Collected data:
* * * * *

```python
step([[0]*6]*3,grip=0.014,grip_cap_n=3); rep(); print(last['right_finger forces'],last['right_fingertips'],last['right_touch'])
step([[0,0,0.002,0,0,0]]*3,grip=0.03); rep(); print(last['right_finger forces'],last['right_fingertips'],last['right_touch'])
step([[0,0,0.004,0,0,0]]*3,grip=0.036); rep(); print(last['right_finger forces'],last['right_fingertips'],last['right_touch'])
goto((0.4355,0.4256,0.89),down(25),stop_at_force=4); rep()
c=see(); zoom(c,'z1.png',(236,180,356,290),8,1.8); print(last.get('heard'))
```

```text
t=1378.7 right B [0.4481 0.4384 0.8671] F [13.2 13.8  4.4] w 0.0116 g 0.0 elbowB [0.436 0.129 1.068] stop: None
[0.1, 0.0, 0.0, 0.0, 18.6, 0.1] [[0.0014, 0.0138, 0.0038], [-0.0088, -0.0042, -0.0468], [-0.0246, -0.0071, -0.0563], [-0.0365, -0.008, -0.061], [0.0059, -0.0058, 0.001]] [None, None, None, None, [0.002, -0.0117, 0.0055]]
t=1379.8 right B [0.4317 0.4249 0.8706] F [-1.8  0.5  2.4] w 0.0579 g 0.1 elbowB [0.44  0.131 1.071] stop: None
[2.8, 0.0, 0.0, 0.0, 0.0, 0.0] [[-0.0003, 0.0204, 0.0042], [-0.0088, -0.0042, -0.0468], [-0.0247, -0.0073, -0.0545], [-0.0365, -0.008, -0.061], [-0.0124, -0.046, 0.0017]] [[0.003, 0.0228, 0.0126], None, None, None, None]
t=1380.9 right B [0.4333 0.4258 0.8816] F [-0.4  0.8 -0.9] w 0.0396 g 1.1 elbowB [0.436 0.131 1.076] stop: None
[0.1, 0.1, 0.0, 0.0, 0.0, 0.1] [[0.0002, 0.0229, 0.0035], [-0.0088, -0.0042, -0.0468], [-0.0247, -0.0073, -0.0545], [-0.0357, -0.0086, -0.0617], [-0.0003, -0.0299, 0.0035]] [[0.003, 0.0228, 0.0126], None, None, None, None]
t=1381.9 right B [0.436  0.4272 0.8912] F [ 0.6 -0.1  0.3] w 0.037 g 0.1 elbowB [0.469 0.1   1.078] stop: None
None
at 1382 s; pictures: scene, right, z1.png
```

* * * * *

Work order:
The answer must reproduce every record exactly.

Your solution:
```python
step([[0]*6]*3,grip=0.014,grip_cap_n=3); rep(); print(last['right_finger forces'],last['right_fingertips'],last['right_touch'])
step([[0,0,0.002,0,0,0]]*3,grip=0.03); rep(); print(last['right_finger forces'],last['right_fingertips'],last['right_touch'])
step([[0,0,0.004,0,0,0]]*3,grip=0.036); rep(); print(last['right_finger forces'],last['right_fingertips'],last['right_touch'])
goto((0.4355,0.4256,0.89),down(25),stop_at_force=4); rep()
c=see(); zoom(c,'z1.png',(236,180,356,290),8,1.8); print(last.get('heard'))
```

```text
t=1378.7 right B [0.4481 0.4384 0.8671] F [13.2 13.8  4.4] w 0.0116 g 0.0 elbowB [0.436 0.129 1.068] stop: None
[0.1, 0.0, 0.0, 0.0, 18.6, 0.1] [[0.0014, 0.0138, 0.0038], [-0.0088, -0.0042, -0.0468], [-0.0246, -0.0071, -0.0563], [-0.0365, -0.008, -0.061], [0.0059, -0.0058, 0.001]] [None, None, None, None, [0.002, -0.0117, 0.0055]]
t=1379.8 right B [0.4317 0.4249 0.8706] F [-1.8  0.5  2.4] w 0.0579 g 0.1 elbowB [0.44  0.131 1.071] stop: None
[2.8, 0.0, 0.0, 0.0, 0.0, 0.0] [[-0.0003, 0.0204, 0.0042], [-0.0088, -0.0042, -0.0468], [-0.0247, -0.0073, -0.0545], [-0.0365, -0.008, -0.061], [-0.0124, -0.046, 0.0017]] [[0.003, 0.0228, 0.0126], None, None, None, None]
t=1380.9 right B [0.4333 0.4258 0.8816] F [-0.4  0.8 -0.9] w 0.0396 g 1.1 elbowB [0.436 0.131 1.076] stop: None
[0.1, 0.1, 0.0, 0.0, 0.0, 0.1] [[0.0002, 0.0229, 0.0035], [-0.0088, -0.0042, -0.0468], [-0.0247, -0.0073, -0.0545], [-0.0357, -0.0086, -0.0617], [-0.0003, -0.0299, 0.0035]] [[0.003, 0.0228, 0.0126], None, None, None, None]
t=1381.9 right B [0.436  0.4272 0.8912] F [ 0.6 -0.1  0.3] w 0.037 g 0.1 elbowB [0.469 0.1   1.078] stop: None
None
at 1382 s; pictures: scene, right, z1.png
```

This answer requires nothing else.